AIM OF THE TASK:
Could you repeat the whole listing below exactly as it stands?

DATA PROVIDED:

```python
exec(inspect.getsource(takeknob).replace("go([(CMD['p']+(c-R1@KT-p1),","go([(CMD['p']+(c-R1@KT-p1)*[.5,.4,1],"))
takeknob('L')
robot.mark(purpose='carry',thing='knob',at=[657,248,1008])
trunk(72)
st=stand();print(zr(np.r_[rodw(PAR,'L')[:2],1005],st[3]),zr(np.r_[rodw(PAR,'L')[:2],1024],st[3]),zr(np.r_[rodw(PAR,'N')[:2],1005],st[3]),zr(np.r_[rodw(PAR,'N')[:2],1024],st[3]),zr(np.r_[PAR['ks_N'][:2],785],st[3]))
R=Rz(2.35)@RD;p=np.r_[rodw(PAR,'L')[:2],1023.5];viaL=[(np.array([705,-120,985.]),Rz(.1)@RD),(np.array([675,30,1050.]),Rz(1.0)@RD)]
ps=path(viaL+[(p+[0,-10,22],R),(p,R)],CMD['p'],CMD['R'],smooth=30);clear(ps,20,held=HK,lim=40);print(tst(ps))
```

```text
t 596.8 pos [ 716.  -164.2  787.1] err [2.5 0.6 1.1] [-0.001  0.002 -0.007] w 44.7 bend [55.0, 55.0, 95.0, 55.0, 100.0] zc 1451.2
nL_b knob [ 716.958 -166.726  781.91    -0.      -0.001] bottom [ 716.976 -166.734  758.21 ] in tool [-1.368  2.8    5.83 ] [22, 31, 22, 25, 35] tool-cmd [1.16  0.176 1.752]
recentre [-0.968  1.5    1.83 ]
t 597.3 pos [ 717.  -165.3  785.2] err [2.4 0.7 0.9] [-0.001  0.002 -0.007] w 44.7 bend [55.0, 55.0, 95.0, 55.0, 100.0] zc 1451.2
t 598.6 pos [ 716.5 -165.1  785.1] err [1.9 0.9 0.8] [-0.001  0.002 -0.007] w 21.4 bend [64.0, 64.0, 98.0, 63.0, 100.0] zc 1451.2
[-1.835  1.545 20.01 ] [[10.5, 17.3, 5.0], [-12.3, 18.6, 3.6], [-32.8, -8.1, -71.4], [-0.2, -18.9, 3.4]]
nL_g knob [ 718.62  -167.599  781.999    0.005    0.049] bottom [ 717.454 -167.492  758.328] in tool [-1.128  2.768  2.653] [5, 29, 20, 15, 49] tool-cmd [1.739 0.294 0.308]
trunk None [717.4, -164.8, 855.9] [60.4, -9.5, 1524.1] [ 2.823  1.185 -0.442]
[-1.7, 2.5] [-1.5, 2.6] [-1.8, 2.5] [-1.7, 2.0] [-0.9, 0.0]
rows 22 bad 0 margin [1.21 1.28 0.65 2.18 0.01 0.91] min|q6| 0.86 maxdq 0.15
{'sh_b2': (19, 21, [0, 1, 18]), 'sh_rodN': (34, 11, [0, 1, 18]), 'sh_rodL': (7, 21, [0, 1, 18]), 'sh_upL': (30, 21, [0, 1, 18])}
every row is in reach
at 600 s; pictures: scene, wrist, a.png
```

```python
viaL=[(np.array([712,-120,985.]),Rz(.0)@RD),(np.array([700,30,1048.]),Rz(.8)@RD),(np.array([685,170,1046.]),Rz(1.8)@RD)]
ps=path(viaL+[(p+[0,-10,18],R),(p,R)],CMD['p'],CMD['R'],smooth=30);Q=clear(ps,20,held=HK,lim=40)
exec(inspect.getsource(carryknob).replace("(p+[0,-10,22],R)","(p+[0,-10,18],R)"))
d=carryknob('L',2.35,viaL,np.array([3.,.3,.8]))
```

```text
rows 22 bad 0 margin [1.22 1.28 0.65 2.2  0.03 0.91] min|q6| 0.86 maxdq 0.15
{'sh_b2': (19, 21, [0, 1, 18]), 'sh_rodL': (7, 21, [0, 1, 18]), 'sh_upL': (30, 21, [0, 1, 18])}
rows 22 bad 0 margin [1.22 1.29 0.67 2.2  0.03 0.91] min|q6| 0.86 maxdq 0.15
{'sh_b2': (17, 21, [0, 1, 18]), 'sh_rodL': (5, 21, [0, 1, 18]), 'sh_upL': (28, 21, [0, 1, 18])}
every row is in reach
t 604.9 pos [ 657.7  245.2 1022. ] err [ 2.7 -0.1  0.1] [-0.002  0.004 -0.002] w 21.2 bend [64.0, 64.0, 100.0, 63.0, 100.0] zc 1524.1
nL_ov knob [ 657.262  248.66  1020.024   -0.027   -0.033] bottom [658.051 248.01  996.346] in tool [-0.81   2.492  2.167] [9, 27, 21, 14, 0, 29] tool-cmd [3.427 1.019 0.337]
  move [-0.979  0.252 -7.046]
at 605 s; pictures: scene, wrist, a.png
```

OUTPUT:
```python
exec(inspect.getsource(takeknob).replace("go([(CMD['p']+(c-R1@KT-p1),","go([(CMD['p']+(c-R1@KT-p1)*[.5,.4,1],"))
takeknob('L')
robot.mark(purpose='carry',thing='knob',at=[657,248,1008])
trunk(72)
st=stand();print(zr(np.r_[rodw(PAR,'L')[:2],1005],st[3]),zr(np.r_[rodw(PAR,'L')[:2],1024],st[3]),zr(np.r_[rodw(PAR,'N')[:2],1005],st[3]),zr(np.r_[rodw(PAR,'N')[:2],1024],st[3]),zr(np.r_[PAR['ks_N'][:2],785],st[3]))
R=Rz(2.35)@RD;p=np.r_[rodw(PAR,'L')[:2],1023.5];viaL=[(np.array([705,-120,985.]),Rz(.1)@RD),(np.array([675,30,1050.]),Rz(1.0)@RD)]
ps=path(viaL+[(p+[0,-10,22],R),(p,R)],CMD['p'],CMD['R'],smooth=30);clear(ps,20,held=HK,lim=40);print(tst(ps))
```

```text
t 596.8 pos [ 716.  -164.2  787.1] err [2.5 0.6 1.1] [-0.001  0.002 -0.007] w 44.7 bend [55.0, 55.0, 95.0, 55.0, 100.0] zc 1451.2
nL_b knob [ 716.958 -166.726  781.91    -0.      -0.001] bottom [ 716.976 -166.734  758.21 ] in tool [-1.368  2.8    5.83 ] [22, 31, 22, 25, 35] tool-cmd [1.16  0.176 1.752]
recentre [-0.968  1.5    1.83 ]
t 597.3 pos [ 717.  -165.3  785.2] err [2.4 0.7 0.9] [-0.001  0.002 -0.007] w 44.7 bend [55.0, 55.0, 95.0, 55.0, 100.0] zc 1451.2
t 598.6 pos [ 716.5 -165.1  785.1] err [1.9 0.9 0.8] [-0.001  0.002 -0.007] w 21.4 bend [64.0, 64.0, 98.0, 63.0, 100.0] zc 1451.2
[-1.835  1.545 20.01 ] [[10.5, 17.3, 5.0], [-12.3, 18.6, 3.6], [-32.8, -8.1, -71.4], [-0.2, -18.9, 3.4]]
nL_g knob [ 718.62  -167.599  781.999    0.005    0.049] bottom [ 717.454 -167.492  758.328] in tool [-1.128  2.768  2.653] [5, 29, 20, 15, 49] tool-cmd [1.739 0.294 0.308]
trunk None [717.4, -164.8, 855.9] [60.4, -9.5, 1524.1] [ 2.823  1.185 -0.442]
[-1.7, 2.5] [-1.5, 2.6] [-1.8, 2.5] [-1.7, 2.0] [-0.9, 0.0]
rows 22 bad 0 margin [1.21 1.28 0.65 2.18 0.01 0.91] min|q6| 0.86 maxdq 0.15
{'sh_b2': (19, 21, [0, 1, 18]), 'sh_rodN': (34, 11, [0, 1, 18]), 'sh_rodL': (7, 21, [0, 1, 18]), 'sh_upL': (30, 21, [0, 1, 18])}
every row is in reach
at 600 s; pictures: scene, wrist, a.png
```

```python
viaL=[(np.array([712,-120,985.]),Rz(.0)@RD),(np.array([700,30,1048.]),Rz(.8)@RD),(np.array([685,170,1046.]),Rz(1.8)@RD)]
ps=path(viaL+[(p+[0,-10,18],R),(p,R)],CMD['p'],CMD['R'],smooth=30);Q=clear(ps,20,held=HK,lim=40)
exec(inspect.getsource(carryknob).replace("(p+[0,-10,22],R)","(p+[0,-10,18],R)"))
d=carryknob('L',2.35,viaL,np.array([3.,.3,.8]))
```

```text
rows 22 bad 0 margin [1.22 1.28 0.65 2.2  0.03 0.91] min|q6| 0.86 maxdq 0.15
{'sh_b2': (19, 21, [0, 1, 18]), 'sh_rodL': (7, 21, [0, 1, 18]), 'sh_upL': (30, 21, [0, 1, 18])}
rows 22 bad 0 margin [1.22 1.29 0.67 2.2  0.03 0.91] min|q6| 0.86 maxdq 0.15
{'sh_b2': (17, 21, [0, 1, 18]), 'sh_rodL': (5, 21, [0, 1, 18]), 'sh_upL': (28, 21, [0, 1, 18])}
every row is in reach
t 604.9 pos [ 657.7  245.2 1022. ] err [ 2.7 -0.1  0.1] [-0.002  0.004 -0.002] w 21.2 bend [64.0, 64.0, 100.0, 63.0, 100.0] zc 1524.1
nL_ov knob [ 657.262  248.66  1020.024   -0.027   -0.033] bottom [658.051 248.01  996.346] in tool [-0.81   2.492  2.167] [9, 27, 21, 14, 0, 29] tool-cmd [3.427 1.019 0.337]
  move [-0.979  0.252 -7.046]
at 605 s; pictures: scene, wrist, a.png
```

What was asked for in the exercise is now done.